How do you choose between a lover and a child?


This is the question at the heart of my novel, The Girl from Simon's Bay.
Louise, a nurse in wartime Simon's Town, has fallen in love with a Royal Navy officer who is trapped in a marriage arranged by his family. David does not hide his marital status from her but neither can he deny that Louise is the true love of his life. But what should they do? Can he leave his wife even as she remains behind in England, managing the family estate, while he serves abroad? Surely he and Louise should wait until the end of the war - and his survival - before declaring their love openly.

There are deeper issues, too. Louise is mixed race and poor, David is white and from a privileged family. If they marry, Louise will have to leave the place she loves and make her way in a world that is very different from what she has always known. But David and Louise are convinced that their love will overcome all hurdles, and David asks his wife for his freedom.

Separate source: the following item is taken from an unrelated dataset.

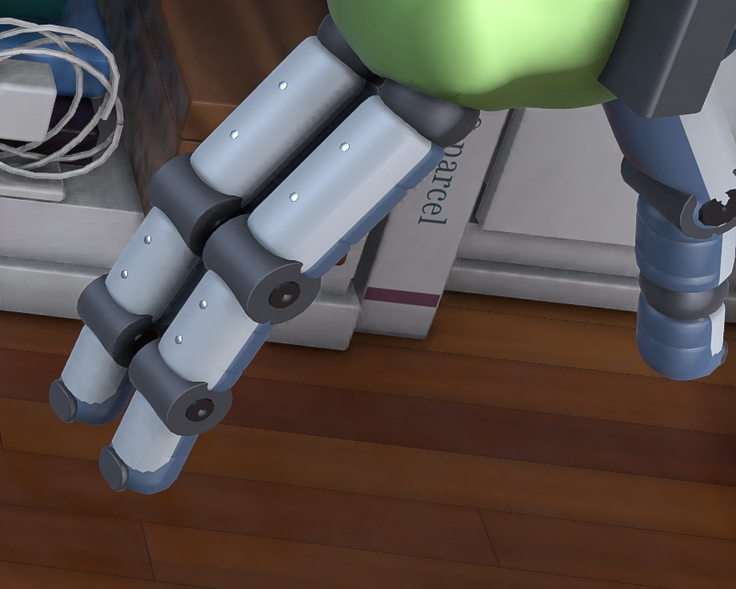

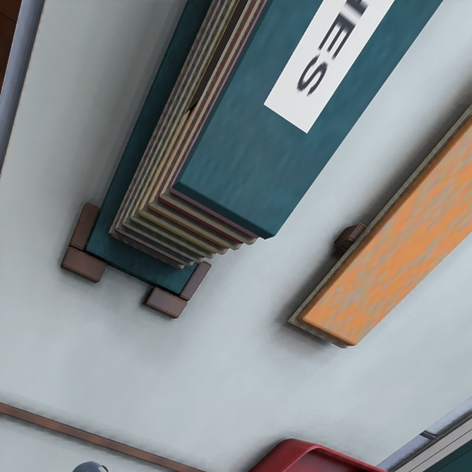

And this is where things become complicated.
David's wife, Elizabeth, announces that she is expecting their child. After the baby is born, she gives him an ultimatum: to choose between his lover and his child.
Elizabeth is exerting a cruel revenge, he writes to Louise. I love my daughter and I love you, with all my heart. But can I abandon my child to the care of someone who can impose such a brutal choice?
And Louise? Should she hold on, hoping that he'll come back for her?
Or, she wonders, should I choose the harder option, the more honourable one: release David from his commitment to me. Give him my blessing to remain with his wife for the sake of their child.
But I didn't do it. I didn't choose the honourable course. I left it up to him.
And, unlike me, he didn't have the option to wait. He was forced to choose...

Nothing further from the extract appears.